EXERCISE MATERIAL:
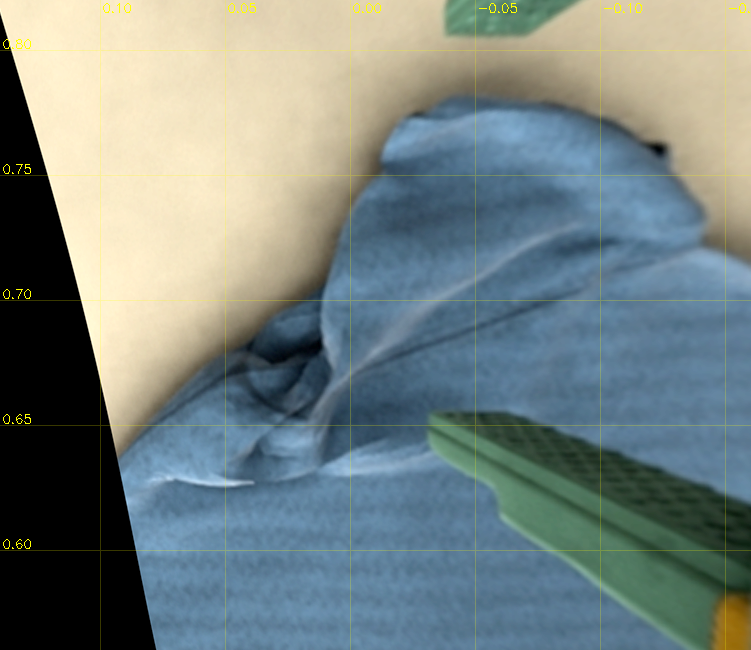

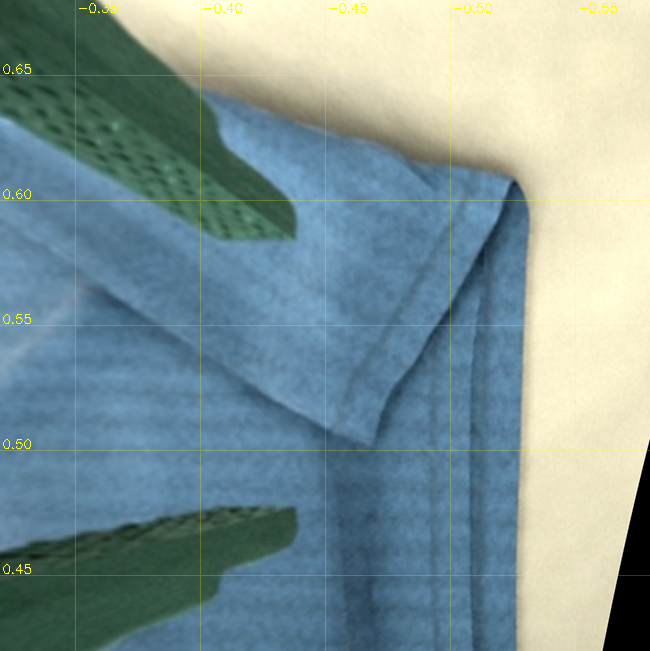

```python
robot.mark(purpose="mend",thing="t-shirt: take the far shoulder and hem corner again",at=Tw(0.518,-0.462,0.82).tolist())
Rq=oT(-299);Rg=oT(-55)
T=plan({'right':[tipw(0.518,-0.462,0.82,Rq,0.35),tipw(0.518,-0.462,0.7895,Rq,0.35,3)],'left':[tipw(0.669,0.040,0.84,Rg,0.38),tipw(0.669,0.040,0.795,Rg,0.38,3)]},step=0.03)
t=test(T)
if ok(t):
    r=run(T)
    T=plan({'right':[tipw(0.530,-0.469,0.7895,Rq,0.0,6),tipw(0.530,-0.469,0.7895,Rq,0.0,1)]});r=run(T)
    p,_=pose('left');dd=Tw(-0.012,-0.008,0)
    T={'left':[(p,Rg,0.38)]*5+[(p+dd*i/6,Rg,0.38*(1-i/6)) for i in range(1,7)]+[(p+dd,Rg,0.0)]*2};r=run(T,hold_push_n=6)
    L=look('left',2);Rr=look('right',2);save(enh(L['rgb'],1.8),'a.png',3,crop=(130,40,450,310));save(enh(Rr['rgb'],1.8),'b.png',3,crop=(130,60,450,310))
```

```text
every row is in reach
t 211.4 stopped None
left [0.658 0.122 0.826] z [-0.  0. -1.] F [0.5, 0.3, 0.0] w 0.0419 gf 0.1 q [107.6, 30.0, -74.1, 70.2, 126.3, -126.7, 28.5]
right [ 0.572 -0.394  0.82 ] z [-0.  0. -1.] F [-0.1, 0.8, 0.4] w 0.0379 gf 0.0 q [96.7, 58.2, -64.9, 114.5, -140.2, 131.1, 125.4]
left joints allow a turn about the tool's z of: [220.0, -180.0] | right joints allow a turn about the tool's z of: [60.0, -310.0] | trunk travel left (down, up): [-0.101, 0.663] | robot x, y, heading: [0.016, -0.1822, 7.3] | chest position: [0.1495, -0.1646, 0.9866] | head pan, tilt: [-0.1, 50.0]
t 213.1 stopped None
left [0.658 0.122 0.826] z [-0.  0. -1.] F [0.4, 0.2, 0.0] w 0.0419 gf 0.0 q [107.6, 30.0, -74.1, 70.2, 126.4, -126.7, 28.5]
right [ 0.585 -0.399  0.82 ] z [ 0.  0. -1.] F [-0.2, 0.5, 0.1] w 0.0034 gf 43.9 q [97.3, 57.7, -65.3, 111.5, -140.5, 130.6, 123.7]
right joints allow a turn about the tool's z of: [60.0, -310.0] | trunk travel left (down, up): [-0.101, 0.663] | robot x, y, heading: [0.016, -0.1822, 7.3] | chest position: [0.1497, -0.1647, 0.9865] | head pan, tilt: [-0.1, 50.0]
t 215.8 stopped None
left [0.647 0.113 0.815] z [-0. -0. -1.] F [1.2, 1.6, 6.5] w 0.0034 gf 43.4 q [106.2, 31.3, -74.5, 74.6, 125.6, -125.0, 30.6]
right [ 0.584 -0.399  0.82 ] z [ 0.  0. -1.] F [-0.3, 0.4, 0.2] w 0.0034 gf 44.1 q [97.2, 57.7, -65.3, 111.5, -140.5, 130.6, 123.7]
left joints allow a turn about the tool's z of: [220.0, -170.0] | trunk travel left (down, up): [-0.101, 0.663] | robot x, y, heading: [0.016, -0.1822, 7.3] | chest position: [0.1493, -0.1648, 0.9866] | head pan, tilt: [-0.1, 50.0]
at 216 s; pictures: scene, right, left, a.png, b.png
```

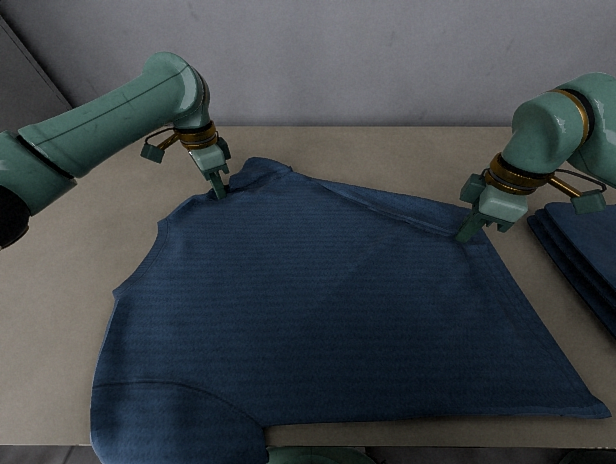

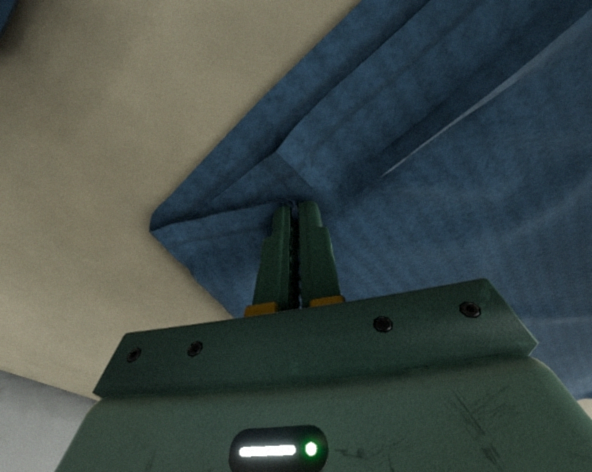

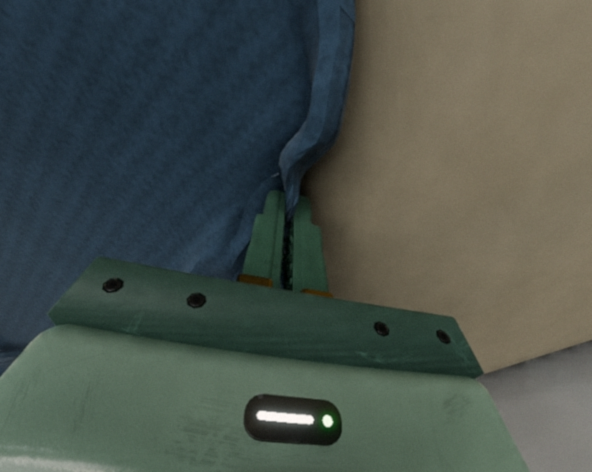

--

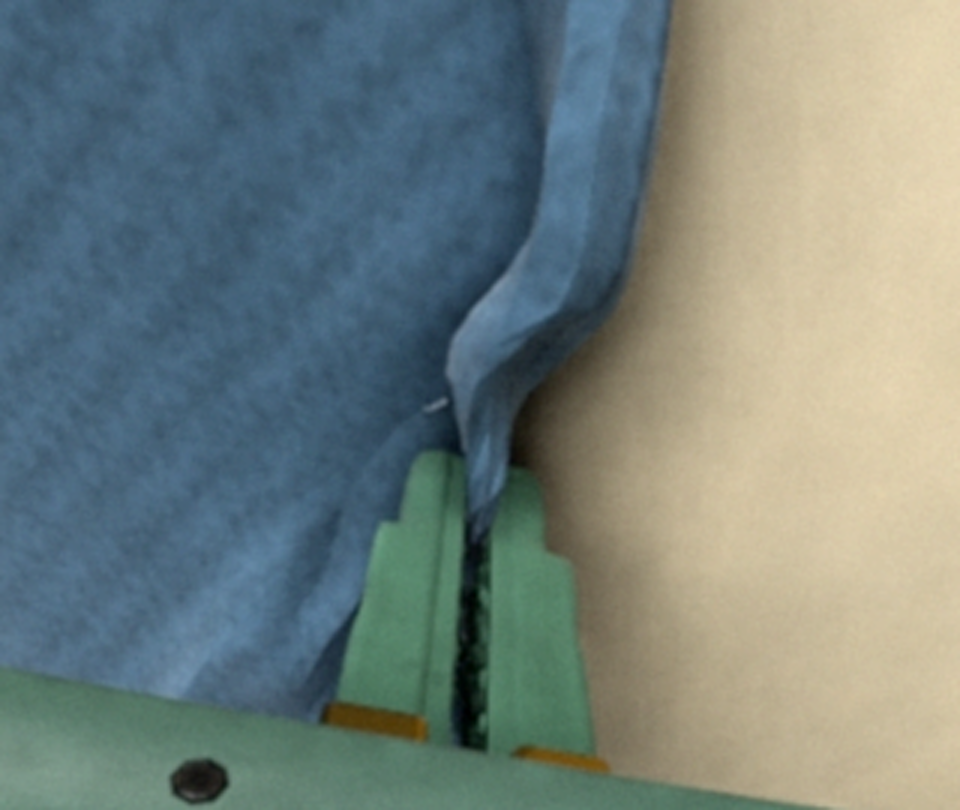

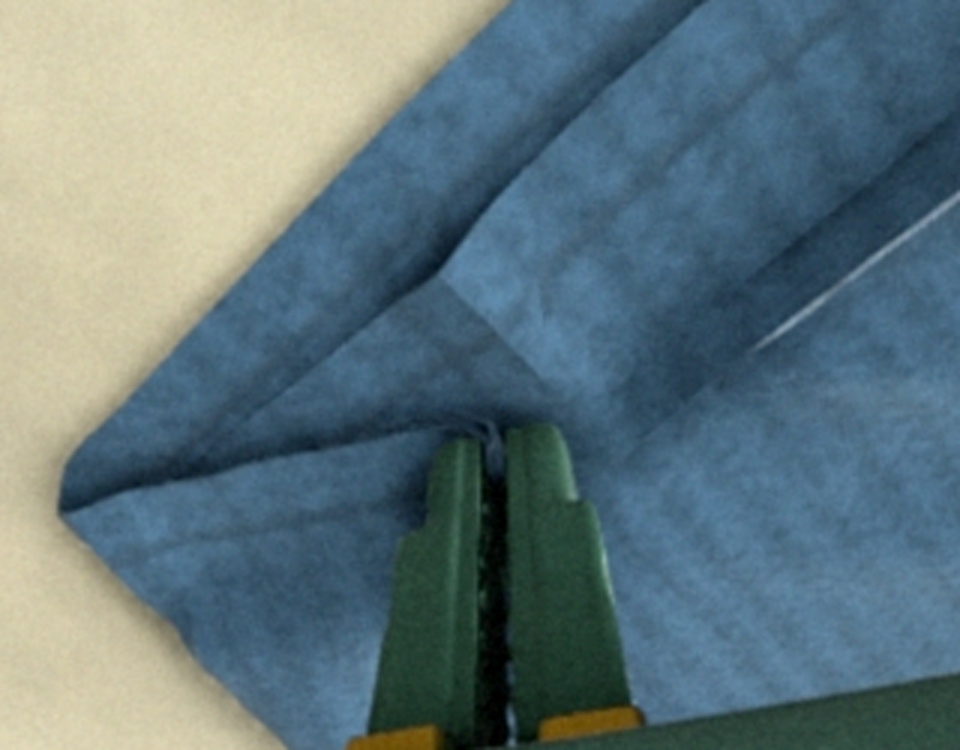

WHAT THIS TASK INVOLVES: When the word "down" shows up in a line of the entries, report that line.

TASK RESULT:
left joints allow a turn about the tool's z of: [220.0, -180.0] | right joints allow a turn about the tool's z of: [60.0, -310.0] | trunk travel left (down, up): [-0.101, 0.663] | robot x, y, heading: [0.016, -0.1822, 7.3] | chest position: [0.1495, -0.1646, 0.9866] | head pan, tilt: [-0.1, 50.0]
right joints allow a turn about the tool's z of: [60.0, -310.0] | trunk travel left (down, up): [-0.101, 0.663] | robot x, y, heading: [0.016, -0.1822, 7.3] | chest position: [0.1497, -0.1647, 0.9865] | head pan, tilt: [-0.1, 50.0]
left joints allow a turn about the tool's z of: [220.0, -170.0] | trunk travel left (down, up): [-0.101, 0.663] | robot x, y, heading: [0.016, -0.1822, 7.3] | chest position: [0.1493, -0.1648, 0.9866] | head pan, tilt: [-0.1, 50.0]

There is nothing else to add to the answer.